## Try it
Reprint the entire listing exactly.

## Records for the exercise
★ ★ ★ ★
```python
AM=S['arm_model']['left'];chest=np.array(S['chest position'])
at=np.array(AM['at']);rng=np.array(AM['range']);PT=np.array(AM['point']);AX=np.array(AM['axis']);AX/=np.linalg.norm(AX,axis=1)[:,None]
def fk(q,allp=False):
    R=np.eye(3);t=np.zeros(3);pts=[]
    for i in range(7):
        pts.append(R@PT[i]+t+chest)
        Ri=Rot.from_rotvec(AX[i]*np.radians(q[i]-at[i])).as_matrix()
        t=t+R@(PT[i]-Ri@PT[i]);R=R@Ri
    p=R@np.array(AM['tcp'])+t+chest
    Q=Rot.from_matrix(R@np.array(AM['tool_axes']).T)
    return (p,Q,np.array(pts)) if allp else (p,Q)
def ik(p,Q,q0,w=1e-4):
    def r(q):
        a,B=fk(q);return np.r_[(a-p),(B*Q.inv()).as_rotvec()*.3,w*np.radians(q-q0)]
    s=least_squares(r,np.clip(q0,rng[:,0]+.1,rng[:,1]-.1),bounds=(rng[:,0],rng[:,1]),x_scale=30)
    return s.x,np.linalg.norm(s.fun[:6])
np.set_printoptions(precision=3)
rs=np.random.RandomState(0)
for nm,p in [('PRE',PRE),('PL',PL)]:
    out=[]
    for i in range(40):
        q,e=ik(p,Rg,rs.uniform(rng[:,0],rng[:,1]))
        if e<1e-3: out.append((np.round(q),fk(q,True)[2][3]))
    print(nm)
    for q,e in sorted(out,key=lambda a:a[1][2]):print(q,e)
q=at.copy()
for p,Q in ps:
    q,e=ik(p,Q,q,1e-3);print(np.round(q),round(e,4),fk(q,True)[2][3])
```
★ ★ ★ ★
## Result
```python
AM=S['arm_model']['left'];chest=np.array(S['chest position'])
at=np.array(AM['at']);rng=np.array(AM['range']);PT=np.array(AM['point']);AX=np.array(AM['axis']);AX/=np.linalg.norm(AX,axis=1)[:,None]
def fk(q,allp=False):
    R=np.eye(3);t=np.zeros(3);pts=[]
    for i in range(7):
        pts.append(R@PT[i]+t+chest)
        Ri=Rot.from_rotvec(AX[i]*np.radians(q[i]-at[i])).as_matrix()
        t=t+R@(PT[i]-Ri@PT[i]);R=R@Ri
    p=R@np.array(AM['tcp'])+t+chest
    Q=Rot.from_matrix(R@np.array(AM['tool_axes']).T)
    return (p,Q,np.array(pts)) if allp else (p,Q)
def ik(p,Q,q0,w=1e-4):
    def r(q):
        a,B=fk(q);return np.r_[(a-p),(B*Q.inv()).as_rotvec()*.3,w*np.radians(q-q0)]
    s=least_squares(r,np.clip(q0,rng[:,0]+.1,rng[:,1]-.1),bounds=(rng[:,0],rng[:,1]),x_scale=30)
    return s.x,np.linalg.norm(s.fun[:6])
np.set_printoptions(precision=3)
rs=np.random.RandomState(0)
for nm,p in [('PRE',PRE),('PL',PL)]:
    out=[]
    for i in range(40):
        q,e=ik(p,Rg,rs.uniform(rng[:,0],rng[:,1]))
        if e<1e-3: out.append((np.round(q),fk(q,True)[2][3]))
    print(nm)
    for q,e in sorted(out,key=lambda a:a[1][2]):print(q,e)
q=at.copy()
for p,Q in ps:
    q,e=ik(p,Q,q,1e-3);print(np.round(q),round(e,4),fk(q,True)[2][3])
```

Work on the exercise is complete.